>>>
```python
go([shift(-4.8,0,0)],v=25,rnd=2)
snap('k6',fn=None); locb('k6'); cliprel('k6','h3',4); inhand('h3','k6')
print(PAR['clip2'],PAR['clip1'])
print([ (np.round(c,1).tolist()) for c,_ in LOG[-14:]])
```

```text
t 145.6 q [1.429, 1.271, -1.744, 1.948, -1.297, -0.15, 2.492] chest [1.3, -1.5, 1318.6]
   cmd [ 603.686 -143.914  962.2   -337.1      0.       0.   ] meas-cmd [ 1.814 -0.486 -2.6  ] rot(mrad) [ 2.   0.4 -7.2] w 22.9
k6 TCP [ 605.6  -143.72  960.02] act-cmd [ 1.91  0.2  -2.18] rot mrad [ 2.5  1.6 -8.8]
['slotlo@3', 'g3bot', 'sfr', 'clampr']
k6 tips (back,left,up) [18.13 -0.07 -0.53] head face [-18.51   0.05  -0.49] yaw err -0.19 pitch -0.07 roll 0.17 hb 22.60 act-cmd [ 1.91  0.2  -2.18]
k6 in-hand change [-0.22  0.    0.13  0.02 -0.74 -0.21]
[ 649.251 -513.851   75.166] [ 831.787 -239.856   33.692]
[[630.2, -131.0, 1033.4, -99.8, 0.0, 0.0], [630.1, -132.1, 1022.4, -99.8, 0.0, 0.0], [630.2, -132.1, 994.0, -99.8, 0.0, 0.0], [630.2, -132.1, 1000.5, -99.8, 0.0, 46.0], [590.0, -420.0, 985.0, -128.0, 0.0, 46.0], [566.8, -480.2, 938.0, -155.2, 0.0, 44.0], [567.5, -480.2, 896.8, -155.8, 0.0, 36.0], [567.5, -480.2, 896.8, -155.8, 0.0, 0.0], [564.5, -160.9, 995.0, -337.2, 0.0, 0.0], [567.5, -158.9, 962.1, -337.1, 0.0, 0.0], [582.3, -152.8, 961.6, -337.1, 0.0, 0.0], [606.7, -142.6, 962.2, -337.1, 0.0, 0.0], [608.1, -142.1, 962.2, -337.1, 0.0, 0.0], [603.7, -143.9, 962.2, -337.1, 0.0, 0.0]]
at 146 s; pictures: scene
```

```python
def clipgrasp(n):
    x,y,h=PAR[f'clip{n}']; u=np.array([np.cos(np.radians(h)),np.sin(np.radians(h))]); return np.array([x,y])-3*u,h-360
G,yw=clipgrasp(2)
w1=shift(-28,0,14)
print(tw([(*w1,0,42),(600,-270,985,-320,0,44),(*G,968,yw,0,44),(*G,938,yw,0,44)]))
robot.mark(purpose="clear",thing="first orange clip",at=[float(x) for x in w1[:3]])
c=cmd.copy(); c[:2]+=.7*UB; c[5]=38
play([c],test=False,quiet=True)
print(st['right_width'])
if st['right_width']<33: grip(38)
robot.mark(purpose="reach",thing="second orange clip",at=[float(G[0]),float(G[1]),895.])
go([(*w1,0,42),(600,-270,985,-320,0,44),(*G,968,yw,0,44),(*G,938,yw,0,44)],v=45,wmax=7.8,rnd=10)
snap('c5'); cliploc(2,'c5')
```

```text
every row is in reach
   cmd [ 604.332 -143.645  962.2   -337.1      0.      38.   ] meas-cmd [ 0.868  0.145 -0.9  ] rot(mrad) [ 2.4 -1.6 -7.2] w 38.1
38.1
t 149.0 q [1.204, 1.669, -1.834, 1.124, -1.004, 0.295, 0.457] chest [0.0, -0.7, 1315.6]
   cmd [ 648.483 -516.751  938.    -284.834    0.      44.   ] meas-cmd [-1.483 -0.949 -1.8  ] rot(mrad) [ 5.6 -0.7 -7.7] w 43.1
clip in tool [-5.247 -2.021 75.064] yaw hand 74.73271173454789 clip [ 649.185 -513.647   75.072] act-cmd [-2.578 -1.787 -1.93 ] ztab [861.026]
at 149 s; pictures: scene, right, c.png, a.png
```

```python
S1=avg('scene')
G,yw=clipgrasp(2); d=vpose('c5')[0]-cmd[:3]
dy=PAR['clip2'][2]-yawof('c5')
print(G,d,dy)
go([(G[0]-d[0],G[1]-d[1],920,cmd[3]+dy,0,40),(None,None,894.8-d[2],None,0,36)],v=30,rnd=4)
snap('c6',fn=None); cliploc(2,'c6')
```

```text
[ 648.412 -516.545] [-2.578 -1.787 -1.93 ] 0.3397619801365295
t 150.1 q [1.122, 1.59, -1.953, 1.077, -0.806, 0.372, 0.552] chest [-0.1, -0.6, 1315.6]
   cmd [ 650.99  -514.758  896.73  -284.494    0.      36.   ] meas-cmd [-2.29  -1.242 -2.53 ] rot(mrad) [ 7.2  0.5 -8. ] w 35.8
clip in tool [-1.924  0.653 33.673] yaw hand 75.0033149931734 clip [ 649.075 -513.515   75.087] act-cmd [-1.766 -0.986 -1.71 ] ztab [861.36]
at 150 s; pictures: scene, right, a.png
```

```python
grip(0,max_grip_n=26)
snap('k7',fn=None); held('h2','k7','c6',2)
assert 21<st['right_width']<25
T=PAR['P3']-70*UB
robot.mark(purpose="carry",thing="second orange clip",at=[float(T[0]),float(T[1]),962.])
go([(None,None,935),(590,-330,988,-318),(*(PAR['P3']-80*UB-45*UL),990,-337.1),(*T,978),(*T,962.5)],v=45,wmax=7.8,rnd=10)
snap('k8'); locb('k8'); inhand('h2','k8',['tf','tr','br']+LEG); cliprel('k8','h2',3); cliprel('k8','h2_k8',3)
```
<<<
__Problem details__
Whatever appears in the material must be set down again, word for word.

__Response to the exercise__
```python
go([shift(-4.8,0,0)],v=25,rnd=2)
snap('k6',fn=None); locb('k6'); cliprel('k6','h3',4); inhand('h3','k6')
print(PAR['clip2'],PAR['clip1'])
print([ (np.round(c,1).tolist()) for c,_ in LOG[-14:]])
```

```text
t 145.6 q [1.429, 1.271, -1.744, 1.948, -1.297, -0.15, 2.492] chest [1.3, -1.5, 1318.6]
   cmd [ 603.686 -143.914  962.2   -337.1      0.       0.   ] meas-cmd [ 1.814 -0.486 -2.6  ] rot(mrad) [ 2.   0.4 -7.2] w 22.9
k6 TCP [ 605.6  -143.72  960.02] act-cmd [ 1.91  0.2  -2.18] rot mrad [ 2.5  1.6 -8.8]
['slotlo@3', 'g3bot', 'sfr', 'clampr']
k6 tips (back,left,up) [18.13 -0.07 -0.53] head face [-18.51   0.05  -0.49] yaw err -0.19 pitch -0.07 roll 0.17 hb 22.60 act-cmd [ 1.91  0.2  -2.18]
k6 in-hand change [-0.22  0.    0.13  0.02 -0.74 -0.21]
[ 649.251 -513.851   75.166] [ 831.787 -239.856   33.692]
[[630.2, -131.0, 1033.4, -99.8, 0.0, 0.0], [630.1, -132.1, 1022.4, -99.8, 0.0, 0.0], [630.2, -132.1, 994.0, -99.8, 0.0, 0.0], [630.2, -132.1, 1000.5, -99.8, 0.0, 46.0], [590.0, -420.0, 985.0, -128.0, 0.0, 46.0], [566.8, -480.2, 938.0, -155.2, 0.0, 44.0], [567.5, -480.2, 896.8, -155.8, 0.0, 36.0], [567.5, -480.2, 896.8, -155.8, 0.0, 0.0], [564.5, -160.9, 995.0, -337.2, 0.0, 0.0], [567.5, -158.9, 962.1, -337.1, 0.0, 0.0], [582.3, -152.8, 961.6, -337.1, 0.0, 0.0], [606.7, -142.6, 962.2, -337.1, 0.0, 0.0], [608.1, -142.1, 962.2, -337.1, 0.0, 0.0], [603.7, -143.9, 962.2, -337.1, 0.0, 0.0]]
at 146 s; pictures: scene
```

```python
def clipgrasp(n):
    x,y,h=PAR[f'clip{n}']; u=np.array([np.cos(np.radians(h)),np.sin(np.radians(h))]); return np.array([x,y])-3*u,h-360
G,yw=clipgrasp(2)
w1=shift(-28,0,14)
print(tw([(*w1,0,42),(600,-270,985,-320,0,44),(*G,968,yw,0,44),(*G,938,yw,0,44)]))
robot.mark(purpose="clear",thing="first orange clip",at=[float(x) for x in w1[:3]])
c=cmd.copy(); c[:2]+=.7*UB; c[5]=38
play([c],test=False,quiet=True)
print(st['right_width'])
if st['right_width']<33: grip(38)
robot.mark(purpose="reach",thing="second orange clip",at=[float(G[0]),float(G[1]),895.])
go([(*w1,0,42),(600,-270,985,-320,0,44),(*G,968,yw,0,44),(*G,938,yw,0,44)],v=45,wmax=7.8,rnd=10)
snap('c5'); cliploc(2,'c5')
```

```text
every row is in reach
   cmd [ 604.332 -143.645  962.2   -337.1      0.      38.   ] meas-cmd [ 0.868  0.145 -0.9  ] rot(mrad) [ 2.4 -1.6 -7.2] w 38.1
38.1
t 149.0 q [1.204, 1.669, -1.834, 1.124, -1.004, 0.295, 0.457] chest [0.0, -0.7, 1315.6]
   cmd [ 648.483 -516.751  938.    -284.834    0.      44.   ] meas-cmd [-1.483 -0.949 -1.8  ] rot(mrad) [ 5.6 -0.7 -7.7] w 43.1
clip in tool [-5.247 -2.021 75.064] yaw hand 74.73271173454789 clip [ 649.185 -513.647   75.072] act-cmd [-2.578 -1.787 -1.93 ] ztab [861.026]
at 149 s; pictures: scene, right, c.png, a.png
```

```python
S1=avg('scene')
G,yw=clipgrasp(2); d=vpose('c5')[0]-cmd[:3]
dy=PAR['clip2'][2]-yawof('c5')
print(G,d,dy)
go([(G[0]-d[0],G[1]-d[1],920,cmd[3]+dy,0,40),(None,None,894.8-d[2],None,0,36)],v=30,rnd=4)
snap('c6',fn=None); cliploc(2,'c6')
```

```text
[ 648.412 -516.545] [-2.578 -1.787 -1.93 ] 0.3397619801365295
t 150.1 q [1.122, 1.59, -1.953, 1.077, -0.806, 0.372, 0.552] chest [-0.1, -0.6, 1315.6]
   cmd [ 650.99  -514.758  896.73  -284.494    0.      36.   ] meas-cmd [-2.29  -1.242 -2.53 ] rot(mrad) [ 7.2  0.5 -8. ] w 35.8
clip in tool [-1.924  0.653 33.673] yaw hand 75.0033149931734 clip [ 649.075 -513.515   75.087] act-cmd [-1.766 -0.986 -1.71 ] ztab [861.36]
at 150 s; pictures: scene, right, a.png
```

```python
grip(0,max_grip_n=26)
snap('k7',fn=None); held('h2','k7','c6',2)
assert 21<st['right_width']<25
T=PAR['P3']-70*UB
robot.mark(purpose="carry",thing="second orange clip",at=[float(T[0]),float(T[1]),962.])
go([(None,None,935),(590,-330,988,-318),(*(PAR['P3']-80*UB-45*UL),990,-337.1),(*T,978),(*T,962.5)],v=45,wmax=7.8,rnd=10)
snap('k8'); locb('k8'); inhand('h2','k8',['tf','tr','br']+LEG); cliprel('k8','h2',3); cliprel('k8','h2_k8',3)
```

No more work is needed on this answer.